El giro copernicano del gobierno libertario respecto a la cuestión Malvinas coincidió no solo con el “retorno” de Milei al protagonismo de la escena pública tras el exilio autoimpuesto de agosto, sino también con el crecimiento en la agenda pública de temas vinculados a la economía real como la creciente morosidad crediticia, y con la proliferación de encuestas que, en la previa de la contienda electoral presidencial del año próximo, daban cuenta de la erosión de la imagen presidencial y los niveles de aprobación del gobierno.
Agotados los recursos narrativos que alimentaban la cruzada contra la tan mentada “casta”, sobre todo tras el resonante affaire Adorni, la gestión mileista necesitaba nuevos elementos para retomar la saga de la “batalla cultural” con temas potencialmente más aglutinantes que los magros resultados que el modelo económico ofrece para los ciudadanos de a pie.
Que este viraje demande un reordenamiento radical de algunos emblemas libertarios y la apelación a recursos discursivos otrora ajenos a la ortodoxia libertaria (soberanía, Estado, integridad territorial, etc.), no parece en principio problemático para un gobierno que haya demostrado ser pragmático en aquellos temas que no afectan los “pilares” del modelo económico. Aunque también sea cierto, nobleza obliga, que la estrategia libertaria presenta también algunas aristas novedosas para la “causa Malvinas”, al incorporar a la reivindicación histórica una dimensión de futuro vinculada a los recursos hidrocarburíferos que se podrían generar por la explotación y volcarse a la economía doméstica.
Por ahora se trata de una novedad efectista, con un impacto claro en la agenda y la conversación en las redes sociales, con una temática que suscita el consenso de la amplia mayoría de los argentinos y que por ello descoloca a la oposición pero-kirchnerista, pero con un impacto en el mediano plazo que es difícil de medir.
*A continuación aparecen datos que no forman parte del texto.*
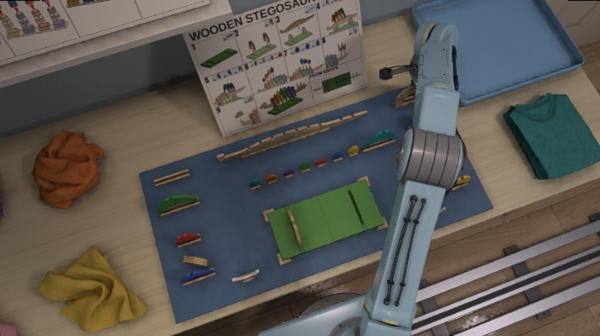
No tanto por las dudas respecto a los alcances de unas declaraciones de Trump que para muchos analistas responden a una táctica circunstancial de presionar a los británicos por su escaso involucramiento en el conflicto con Irán y el presupuesto de la OTAN, sino porque a un año de las elecciones presidenciales, el gobierno debería consolidar este viraje en una política consistente y con logros demostrables.
Es en este sentido en el que se diferencian los dos salvatajes del “amigo americano”: no solo por sus efectos concretos y tangibles, sino porque en el caso del salvavidas de los 20 mil millones de dólares que anunciara el Secretario del Tesoro Bessent el 9 de abril de 2025, las elecciones estaban literalmente a la “vuelta de la esquina”.
Si bien el proyecto reeleccionista ya está en marcha, aún falta mucho tiempo como para pensar en los potenciales efectos que pudiera imprimir la curiosa “épica” soberana de Milei sobre las emociones que tallan en la decisión del voto, no solo ante la manifiesta dependencia que la “malvinización” libertaria tiene respecto a los caprichos del siempre impredecible y contradictorio Trump, o los desafíos de plasmar el giro discursivo en medidas concretas y efectivas, sino fundamentalmente ante las urgencias de una coyuntura económico-social que no encuentra un cauce en los límites del rígido modelo económico.
Así las cosas, aunque con un innegable y sorpresivo impacto sobre la agenda, y aun aceptando que el gobierno pueda capitalizarlo políticamente, difícilmente el tema pueda a esta altura desinflar el creciente protagonismo que tendrán durante el proceso electoral las manifiestas consecuencias de un modelo económico centrado en la macroeconomía y que se desentiende de las consecuencias sociales y económicas que ello tiene para cada vez más familias y empresas argentinas.